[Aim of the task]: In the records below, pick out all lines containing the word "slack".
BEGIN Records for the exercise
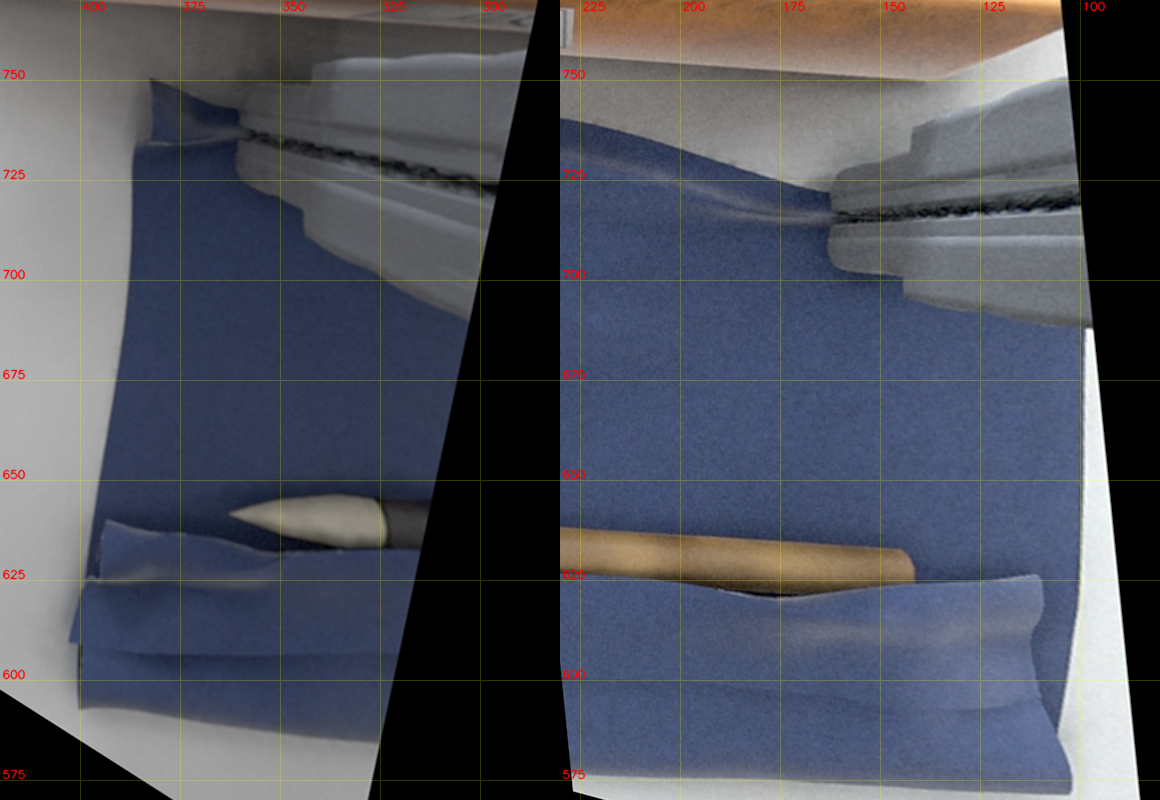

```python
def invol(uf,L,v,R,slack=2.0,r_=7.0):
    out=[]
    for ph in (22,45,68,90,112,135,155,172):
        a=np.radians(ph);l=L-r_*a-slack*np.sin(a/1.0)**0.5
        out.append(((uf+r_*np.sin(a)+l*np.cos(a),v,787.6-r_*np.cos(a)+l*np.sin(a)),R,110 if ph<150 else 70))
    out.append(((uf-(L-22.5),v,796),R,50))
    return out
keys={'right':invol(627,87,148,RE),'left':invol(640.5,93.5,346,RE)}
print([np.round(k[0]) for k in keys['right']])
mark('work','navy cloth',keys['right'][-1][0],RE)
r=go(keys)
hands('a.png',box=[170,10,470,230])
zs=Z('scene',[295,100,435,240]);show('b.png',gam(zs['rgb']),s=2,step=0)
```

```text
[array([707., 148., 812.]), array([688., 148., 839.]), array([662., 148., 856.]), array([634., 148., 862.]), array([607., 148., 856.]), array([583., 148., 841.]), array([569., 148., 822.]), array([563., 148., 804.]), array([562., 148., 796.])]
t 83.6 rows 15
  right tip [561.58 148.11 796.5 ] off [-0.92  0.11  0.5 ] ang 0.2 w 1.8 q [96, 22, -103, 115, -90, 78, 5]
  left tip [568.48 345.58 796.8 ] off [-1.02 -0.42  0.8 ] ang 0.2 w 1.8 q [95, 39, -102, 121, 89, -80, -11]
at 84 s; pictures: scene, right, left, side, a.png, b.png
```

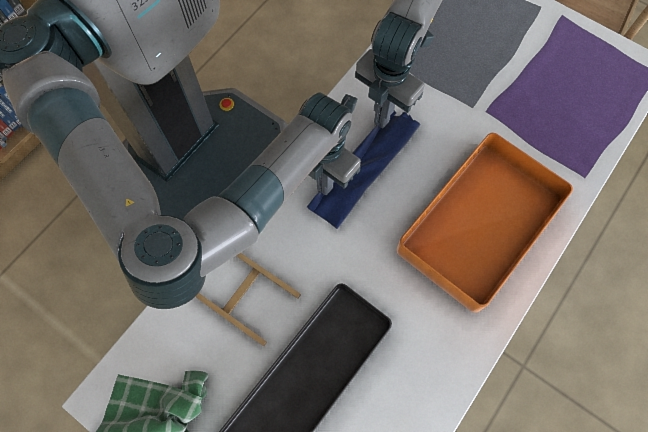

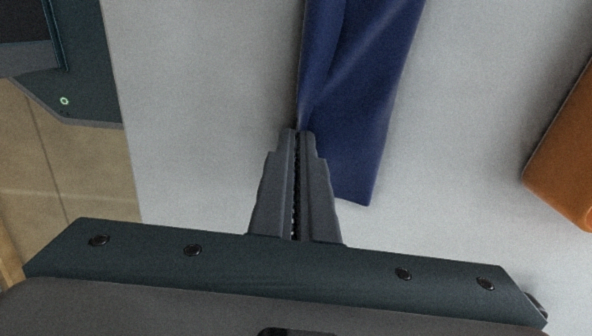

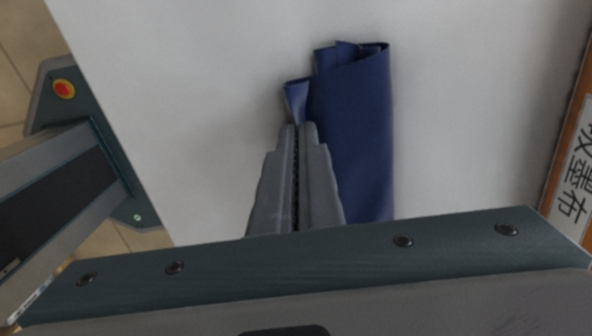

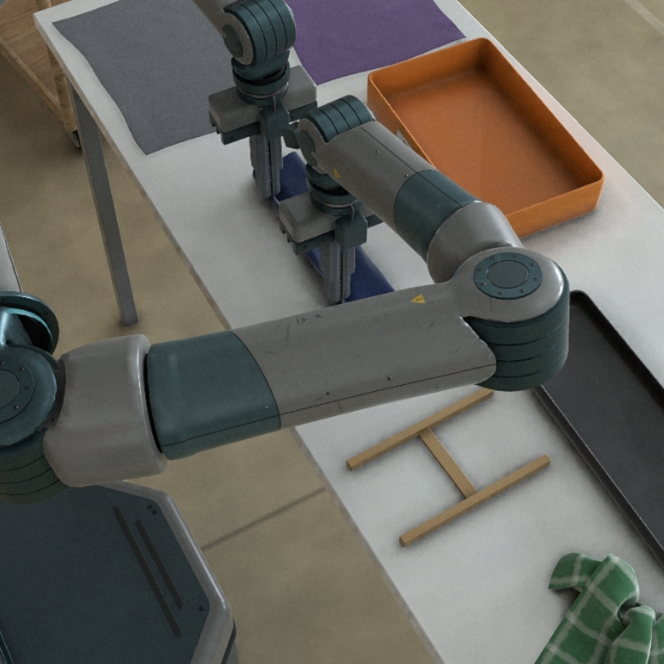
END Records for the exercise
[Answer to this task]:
def invol(uf,L,v,R,slack=2.0,r_=7.0):
        a=np.radians(ph);l=L-r_*a-slack*np.sin(a/1.0)**0.5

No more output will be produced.